Peter Berkowitz: Oh, they’re just as relevant. That doesn’t mean it is easy now. And by the way, it wasn’t easy then. Remember, when I was in government service, we were dealing with COVID, we were dealing with a risen China, a great-power China. We already knew the scope of its threat on all the continents. Still, I accept your basic point that the challenges are great today. Are there still opportunities for the president of the United States and the secretary of state to make clear that all nations have an obligation to protect basic rights and fundamental freedoms of their citizens? I think yes. And even as we speak, the news is reporting that President Trump has announced that help is on its way to the people of Iran who are standing up against their dictatorial leaders.

A point we make clear in the report is that foreign policy is complex. There are always a variety of factors. Just as there are a variety of factors driving individual human behavior, there are a variety of factors driving the behavior and the conduct of nation-states. Does the United States have security interests in Iran and the Middle East? We sure do. But it’s reasonable to suppose that a part of the calculation of the Trump administration is that the United States, if it has the capabilities, should not stand idly by as a dictatorship slaughters its own population.

Chris Herhalt: Another concluding observation stood out to me. It says, “The US should prudently pursue all diplomatic options, addressing abuses by allies as well as unfriendly nations, while never promoting a false moral equivalence between the rights-respecting countries that at times fall short and countries that systematically trample on their citizens’ human rights.” Do you think the current administration is doing a good job with that?

Peter Berkowitz: I don’t claim that we did a great job of that. What we describe there is really masterful diplomacy, suggesting that we don’t give our friends and allies a blank check just because they’re friends and allies. We all have to live up to human rights. We don’t give ourselves a blank check, but at the same time, we have to keep in mind the fundamental distinction between a rights-protecting democracy like the United States that fall short of its ideals and authoritarian governments like Russia, China, Iran, and Venezuela under Maduro, which completely reject the notion of universal human rights. We faced this dilemma, you may recall from the summer of 2020, when the report was coming out. In fact, some people questioned in the State Department whether it was even appropriate, given that they said systemic racism plagues the United States, as evidenced in the killing of George Floyd. Who are we to issue a report on human rights? Shouldn’t we just hang our heads in shame?
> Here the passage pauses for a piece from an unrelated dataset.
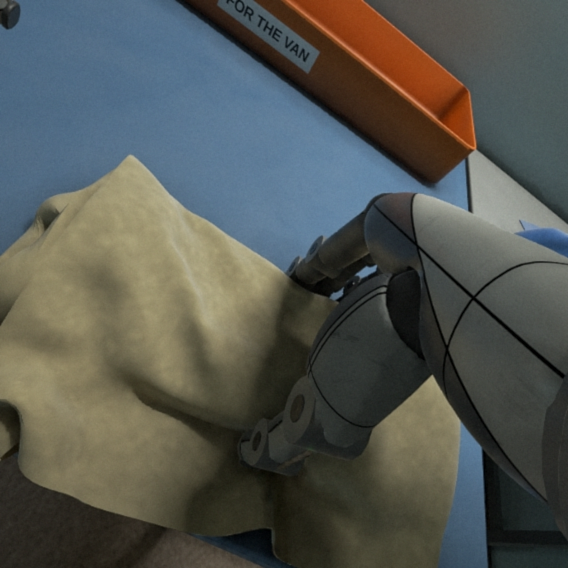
You’ll notice we also have a preface to the report in which we use similar language in which we remind—in fact, we exhort—fellow Americans to understand that it is part of being committed to human rights to recognize where you fall short. But still, a rights-protecting democracy that falls short is a different political entity from an authoritarian government that rejects the very idea of rights. We make reforms within our system, as we did ultimately in eradicating slavery. And within our system, we have made great strides over the past sixty or seventy years in eliminating legally based sanctions of racial discrimination.